Why travel can’t fix this year (and tests and masks can stay alive)

Gary Leff at 14. February 2021.

The number of confirmed cases, hospitalizations and deaths due to Covid-19 is decreasing. The supply of vaccines in the United States is increasing. Although more infectious virus strains are spreading, it is possible that the virus is entering a quieter period due to seasonal influences. The summer was the peak in the United States, but in the warm areas where it’s hot and people are going inside, and the U.S. population had never been infected with the virus, so there wasn’t much background immunity.

We should be close to overcoming the pandemic, with enough vaccines for everyone in the country (vaccines for adolescents and young adults should even be approved this fall). It’s time to enjoy the return to normal, isn’t it? Not so fast.

There are several scenarios in which the Covid 19 pandemic persists, and we will work from home, send the kids to Zoom School, and avoid most travel even longer.

  • Viral mutations. The South African strain with the E484K (EEK) mutation appears to allow reinfection. Even some vaccines don’t seem to prevent it. AstraZeneca’s vaccine appears to be less effective and the Moderna vaccine’s antibody production is significantly reduced. We’re going to develop new vaccines to fight mutations, hopefully, but we may have to play a little game.
  • And the Chinese vaccine will work best. All major western vaccines are directed against rosehip protein. From mRNA vaccines from Pfizer and Moderna to adenovirus vaccines from AstraZeneca or Johnson & Johnson (and even the Russian vaccine Sputnik), vaccines teach the body to recognize and fight the advanced protein. But if the rosehip protein continues to mutate, we may find ourselves on our heels. Wouldn’t it be strange that Sinopharm’s vaccine is the most effective in the world because it uses the old approach of inactivating the virus – but teaching the body to recognize the whole virus has proven far more effective against mutations than focusing only on the peak protein?
  • The virus reappears in the autumn. After a seasonal lull, the virus returns in the fall. Vaccination campaigns have been successful, but their effectiveness has been reduced by mutation (they report an effectiveness of 60%, not 95%), so they continue to spread.
  • Most of the world has not been vaccinated for a long time. This means that the world is still struggling with a coronavirus problem and the virus has hosts all over the world that continue to mutate.
  • Borders remain closed. Or any discovery requires both a vaccination and a negative test. Covid-19 testing is always a part of life, as is mandatory camouflage.

The biomedical advances of the past year have been incredible. We got the vaccine in record time, although it could have been faster. This should further slow the spread, although the virus remains a fact of life. And we also have a treatment for monoclonal antibodies to ivermectin and fluvoxamine. If someone has covidosis next fall, their prognosis should be much better.

We are on the verge of putting the pandemic behind us, but there are stories where that will not be the case for a very, very long time. This is mainly due to mutations that reduce the effectiveness of vaccines (and also the effectiveness of some treatments).

Countries that do not have access to vaccines and treatments, have less capacity in hospitals, or have so far managed to contain the virus and are trying to keep it out of their countries, are keeping their borders closed. So international travel remains a dilemma – not to mention the constant testing requirements that increase the cost and complexity of the process.

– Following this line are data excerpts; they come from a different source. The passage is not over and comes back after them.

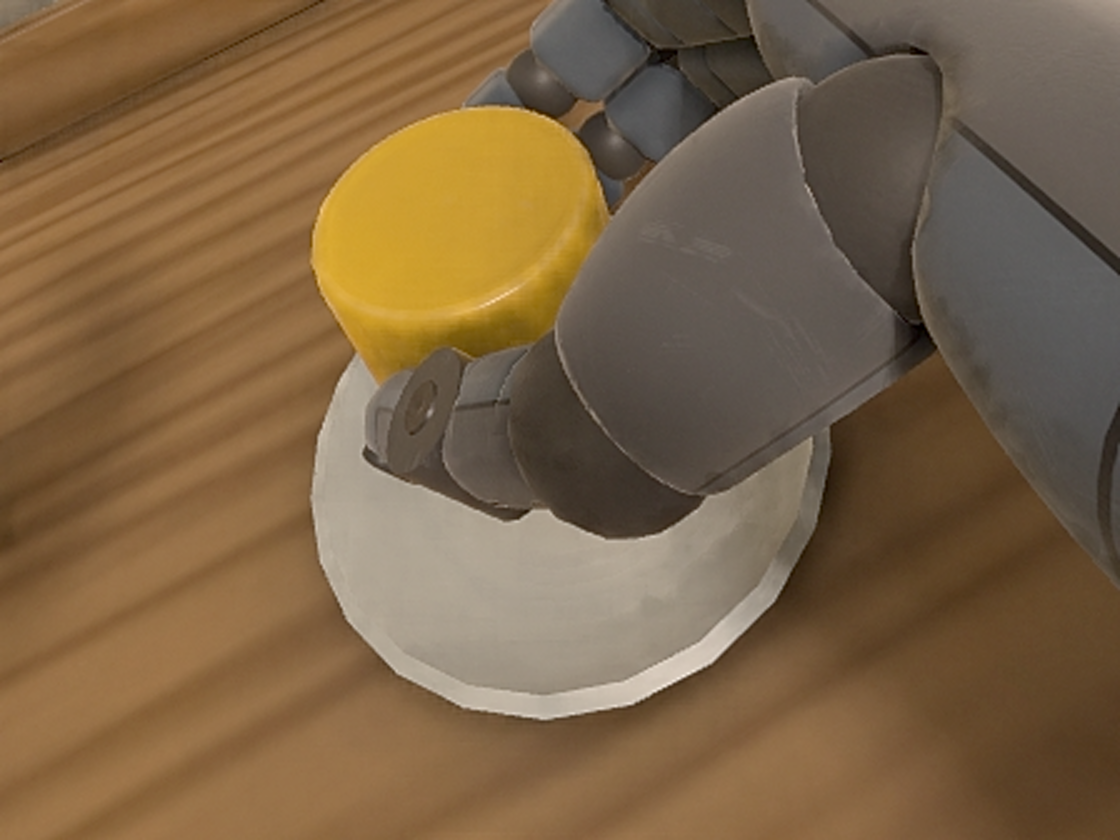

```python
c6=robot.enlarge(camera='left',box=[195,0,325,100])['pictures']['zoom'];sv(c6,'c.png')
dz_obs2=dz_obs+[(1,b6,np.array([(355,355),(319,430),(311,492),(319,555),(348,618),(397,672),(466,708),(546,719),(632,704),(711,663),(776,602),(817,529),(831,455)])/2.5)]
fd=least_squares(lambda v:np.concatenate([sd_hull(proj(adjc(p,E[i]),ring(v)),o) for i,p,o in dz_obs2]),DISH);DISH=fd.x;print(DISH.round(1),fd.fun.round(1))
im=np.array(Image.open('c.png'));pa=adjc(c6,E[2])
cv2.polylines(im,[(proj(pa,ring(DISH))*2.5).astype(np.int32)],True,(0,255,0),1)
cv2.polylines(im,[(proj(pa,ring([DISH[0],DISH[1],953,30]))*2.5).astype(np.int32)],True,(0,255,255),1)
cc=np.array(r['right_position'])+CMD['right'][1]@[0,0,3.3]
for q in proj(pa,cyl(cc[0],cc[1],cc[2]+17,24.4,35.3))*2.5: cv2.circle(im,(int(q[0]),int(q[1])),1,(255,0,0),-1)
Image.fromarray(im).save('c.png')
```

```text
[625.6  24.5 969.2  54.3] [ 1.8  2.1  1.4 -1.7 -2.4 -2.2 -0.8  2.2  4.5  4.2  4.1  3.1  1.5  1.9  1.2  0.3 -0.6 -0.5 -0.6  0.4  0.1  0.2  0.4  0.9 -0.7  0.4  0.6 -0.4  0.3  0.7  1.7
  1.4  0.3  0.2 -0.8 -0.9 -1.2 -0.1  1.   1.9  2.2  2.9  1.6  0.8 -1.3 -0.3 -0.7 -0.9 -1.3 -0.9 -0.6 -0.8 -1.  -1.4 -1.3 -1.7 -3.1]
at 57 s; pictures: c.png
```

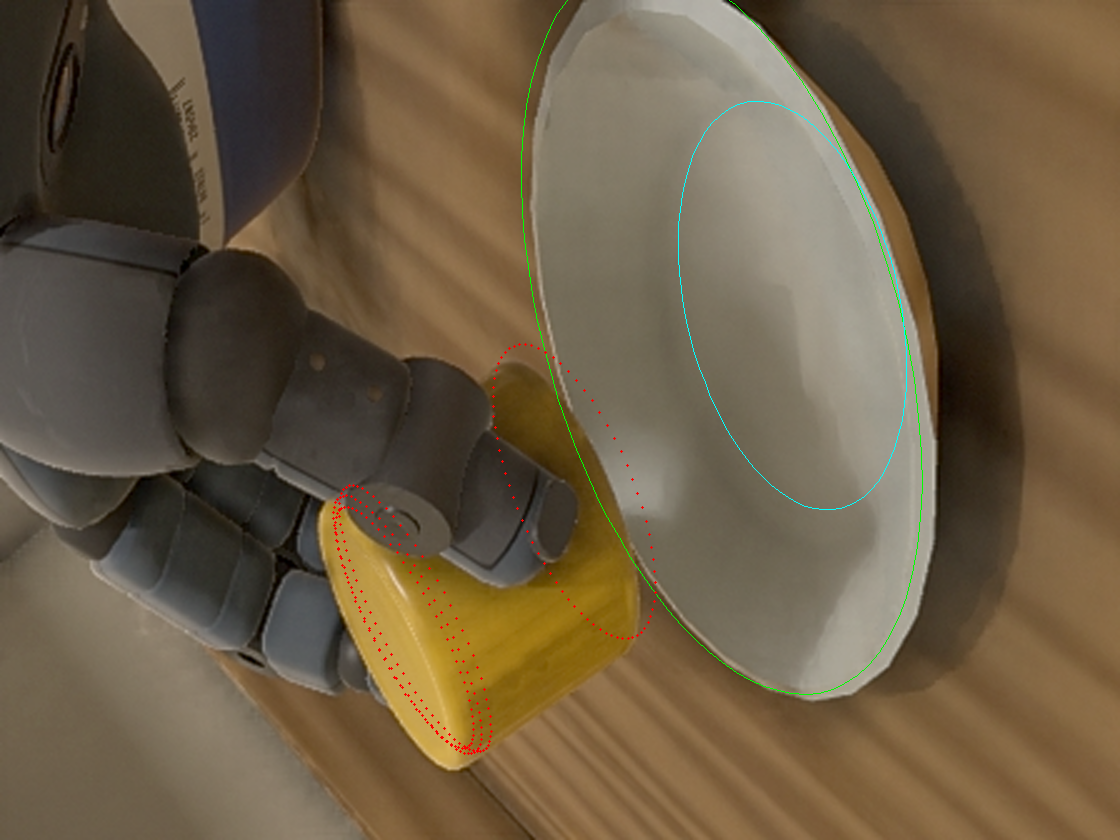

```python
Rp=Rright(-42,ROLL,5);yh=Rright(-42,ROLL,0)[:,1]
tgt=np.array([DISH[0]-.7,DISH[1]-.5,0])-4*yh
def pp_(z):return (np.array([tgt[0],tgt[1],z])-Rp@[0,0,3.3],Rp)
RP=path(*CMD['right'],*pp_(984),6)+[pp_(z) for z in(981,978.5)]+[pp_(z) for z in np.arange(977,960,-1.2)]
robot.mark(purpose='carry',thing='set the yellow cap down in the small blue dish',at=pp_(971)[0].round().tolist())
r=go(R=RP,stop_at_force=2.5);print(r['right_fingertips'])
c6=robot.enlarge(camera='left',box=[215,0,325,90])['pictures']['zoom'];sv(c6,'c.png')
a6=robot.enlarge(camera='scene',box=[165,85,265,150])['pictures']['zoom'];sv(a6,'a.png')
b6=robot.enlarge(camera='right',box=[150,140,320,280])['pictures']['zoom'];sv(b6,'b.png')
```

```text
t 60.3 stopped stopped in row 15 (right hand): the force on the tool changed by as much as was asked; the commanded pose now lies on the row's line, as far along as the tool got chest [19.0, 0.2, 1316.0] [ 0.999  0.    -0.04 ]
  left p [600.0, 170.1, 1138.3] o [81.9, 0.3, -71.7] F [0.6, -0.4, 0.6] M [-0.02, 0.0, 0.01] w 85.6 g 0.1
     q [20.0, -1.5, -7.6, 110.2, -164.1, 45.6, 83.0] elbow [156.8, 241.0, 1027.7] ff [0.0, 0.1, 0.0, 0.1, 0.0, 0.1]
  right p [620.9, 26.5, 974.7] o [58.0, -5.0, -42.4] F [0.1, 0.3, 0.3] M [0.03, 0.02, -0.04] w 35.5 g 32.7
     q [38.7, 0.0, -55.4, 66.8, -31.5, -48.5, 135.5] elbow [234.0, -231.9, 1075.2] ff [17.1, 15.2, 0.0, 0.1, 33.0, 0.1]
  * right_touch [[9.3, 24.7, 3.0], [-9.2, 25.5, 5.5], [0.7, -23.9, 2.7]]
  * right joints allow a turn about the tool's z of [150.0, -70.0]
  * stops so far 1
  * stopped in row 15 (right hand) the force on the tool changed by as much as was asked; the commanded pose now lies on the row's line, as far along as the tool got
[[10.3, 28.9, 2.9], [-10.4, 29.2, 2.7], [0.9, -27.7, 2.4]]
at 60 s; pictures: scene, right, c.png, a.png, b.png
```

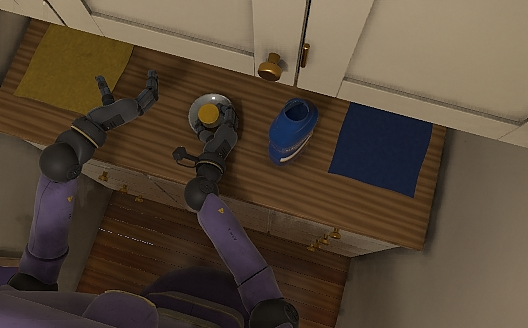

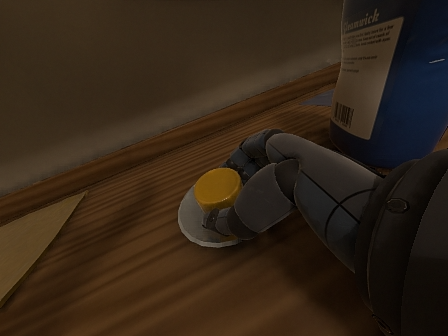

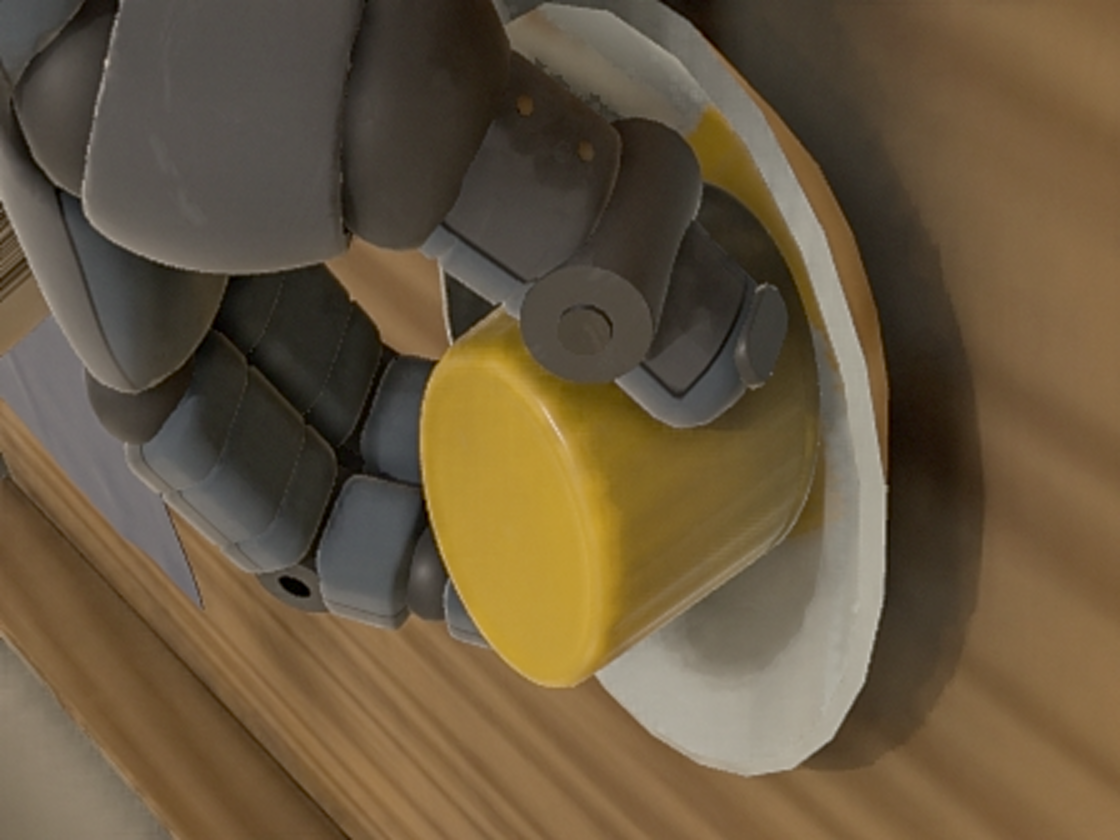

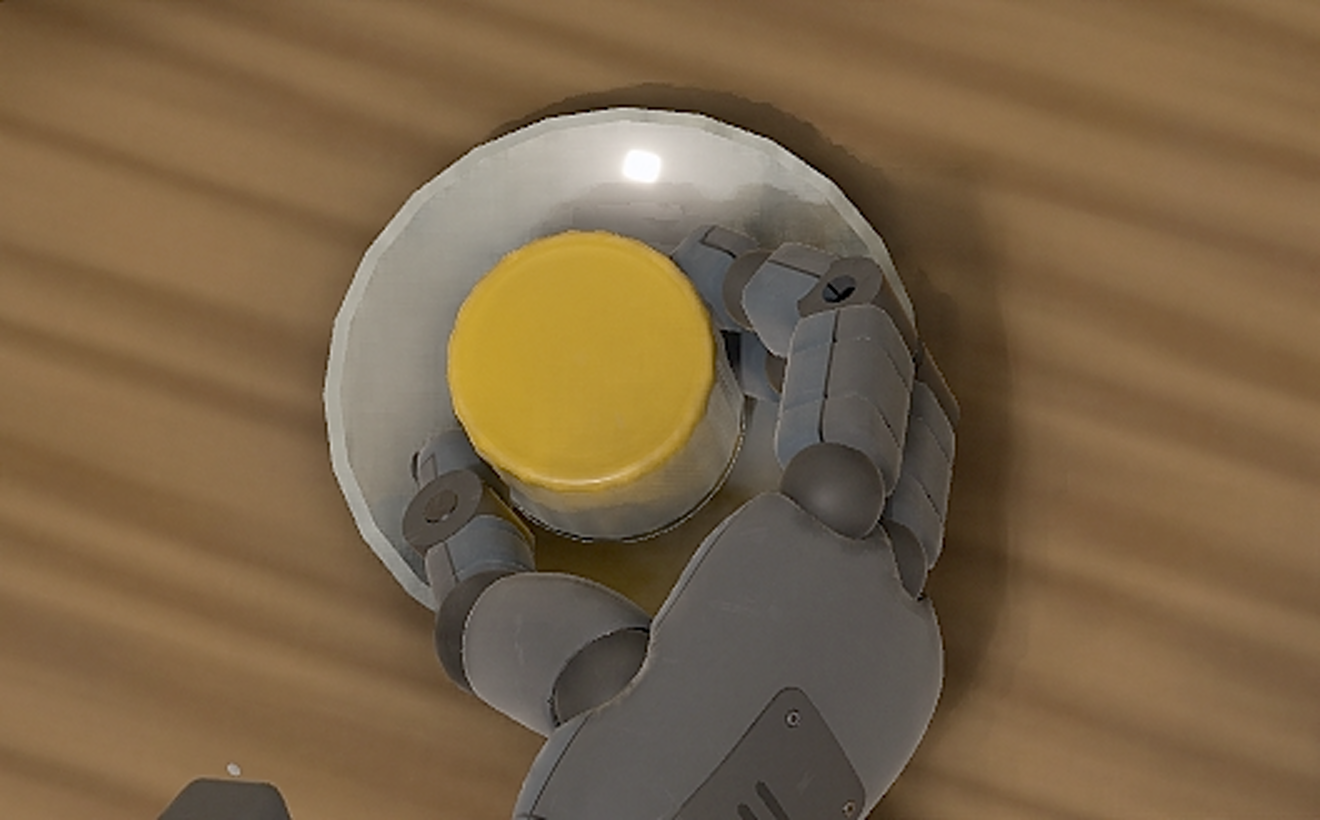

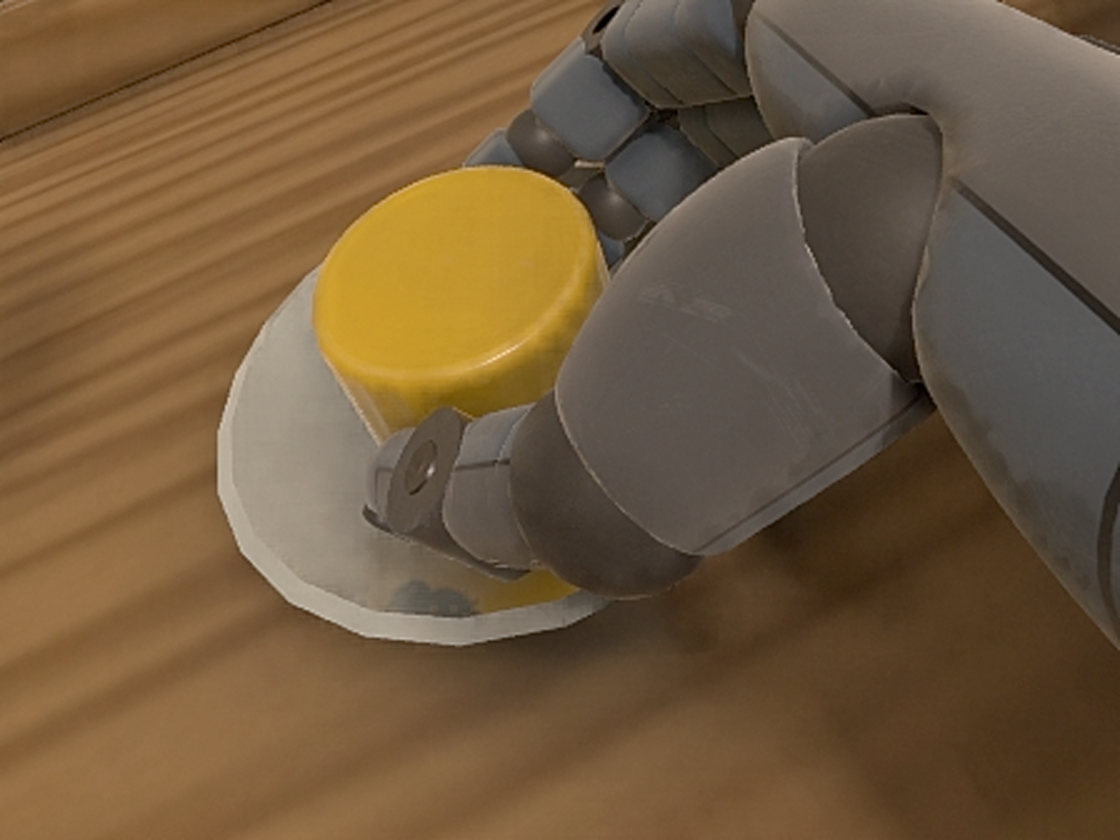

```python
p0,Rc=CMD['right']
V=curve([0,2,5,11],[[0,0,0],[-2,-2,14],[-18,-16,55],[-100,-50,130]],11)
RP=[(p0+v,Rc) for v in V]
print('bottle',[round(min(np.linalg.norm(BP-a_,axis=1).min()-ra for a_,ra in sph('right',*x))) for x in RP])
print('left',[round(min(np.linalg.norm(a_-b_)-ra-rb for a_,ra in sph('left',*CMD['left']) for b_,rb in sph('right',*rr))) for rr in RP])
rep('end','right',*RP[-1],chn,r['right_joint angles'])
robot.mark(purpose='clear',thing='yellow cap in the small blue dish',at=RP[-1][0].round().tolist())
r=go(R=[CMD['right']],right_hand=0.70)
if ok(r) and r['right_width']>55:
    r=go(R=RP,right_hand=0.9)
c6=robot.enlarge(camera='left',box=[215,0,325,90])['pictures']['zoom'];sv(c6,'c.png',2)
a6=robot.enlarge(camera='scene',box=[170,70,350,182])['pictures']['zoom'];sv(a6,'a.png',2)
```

Last June, I wrote an optimistic speech that many of us now take for granted: the vaccine could be licensed before the end of 2020, and the summer of 2021 could mark a return to normal. And it could happen, but the odds are still not that good. To get out of the pandemic faster and mutate slowly (with fewer people infected so the virus can mutate), we need to make the first doses first and quickly get the vaccines from Johnson & Johnson, AstraZeneca and Novavax approved and available to low priority people.